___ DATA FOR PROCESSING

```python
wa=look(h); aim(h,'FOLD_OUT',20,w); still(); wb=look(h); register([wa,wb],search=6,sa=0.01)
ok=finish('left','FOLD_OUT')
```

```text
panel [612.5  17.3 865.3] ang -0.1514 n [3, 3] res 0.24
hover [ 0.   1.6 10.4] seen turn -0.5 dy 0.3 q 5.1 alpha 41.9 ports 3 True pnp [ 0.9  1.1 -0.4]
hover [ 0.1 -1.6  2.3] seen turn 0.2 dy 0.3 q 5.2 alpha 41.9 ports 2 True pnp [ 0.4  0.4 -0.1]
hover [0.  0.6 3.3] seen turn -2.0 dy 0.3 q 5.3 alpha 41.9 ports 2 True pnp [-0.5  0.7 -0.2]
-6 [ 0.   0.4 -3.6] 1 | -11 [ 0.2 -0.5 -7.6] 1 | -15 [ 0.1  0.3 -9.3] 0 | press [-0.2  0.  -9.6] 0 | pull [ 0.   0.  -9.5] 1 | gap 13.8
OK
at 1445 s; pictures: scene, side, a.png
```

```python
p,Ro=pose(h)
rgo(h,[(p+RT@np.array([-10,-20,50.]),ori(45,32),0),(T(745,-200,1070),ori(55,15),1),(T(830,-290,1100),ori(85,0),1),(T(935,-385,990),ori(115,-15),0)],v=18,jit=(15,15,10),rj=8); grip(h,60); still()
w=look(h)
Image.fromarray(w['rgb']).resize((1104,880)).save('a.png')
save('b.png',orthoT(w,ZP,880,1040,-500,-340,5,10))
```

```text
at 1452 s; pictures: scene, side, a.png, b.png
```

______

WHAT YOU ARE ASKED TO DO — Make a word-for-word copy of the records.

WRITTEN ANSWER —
```python
wa=look(h); aim(h,'FOLD_OUT',20,w); still(); wb=look(h); register([wa,wb],search=6,sa=0.01)
ok=finish('left','FOLD_OUT')
```

```text
panel [612.5  17.3 865.3] ang -0.1514 n [3, 3] res 0.24
hover [ 0.   1.6 10.4] seen turn -0.5 dy 0.3 q 5.1 alpha 41.9 ports 3 True pnp [ 0.9  1.1 -0.4]
hover [ 0.1 -1.6  2.3] seen turn 0.2 dy 0.3 q 5.2 alpha 41.9 ports 2 True pnp [ 0.4  0.4 -0.1]
hover [0.  0.6 3.3] seen turn -2.0 dy 0.3 q 5.3 alpha 41.9 ports 2 True pnp [-0.5  0.7 -0.2]
-6 [ 0.   0.4 -3.6] 1 | -11 [ 0.2 -0.5 -7.6] 1 | -15 [ 0.1  0.3 -9.3] 0 | press [-0.2  0.  -9.6] 0 | pull [ 0.   0.  -9.5] 1 | gap 13.8
OK
at 1445 s; pictures: scene, side, a.png
```

```python
p,Ro=pose(h)
rgo(h,[(p+RT@np.array([-10,-20,50.]),ori(45,32),0),(T(745,-200,1070),ori(55,15),1),(T(830,-290,1100),ori(85,0),1),(T(935,-385,990),ori(115,-15),0)],v=18,jit=(15,15,10),rj=8); grip(h,60); still()
w=look(h)
Image.fromarray(w['rgb']).resize((1104,880)).save('a.png')
save('b.png',orthoT(w,ZP,880,1040,-500,-340,5,10))
```

```text
at 1452 s; pictures: scene, side, a.png, b.png
```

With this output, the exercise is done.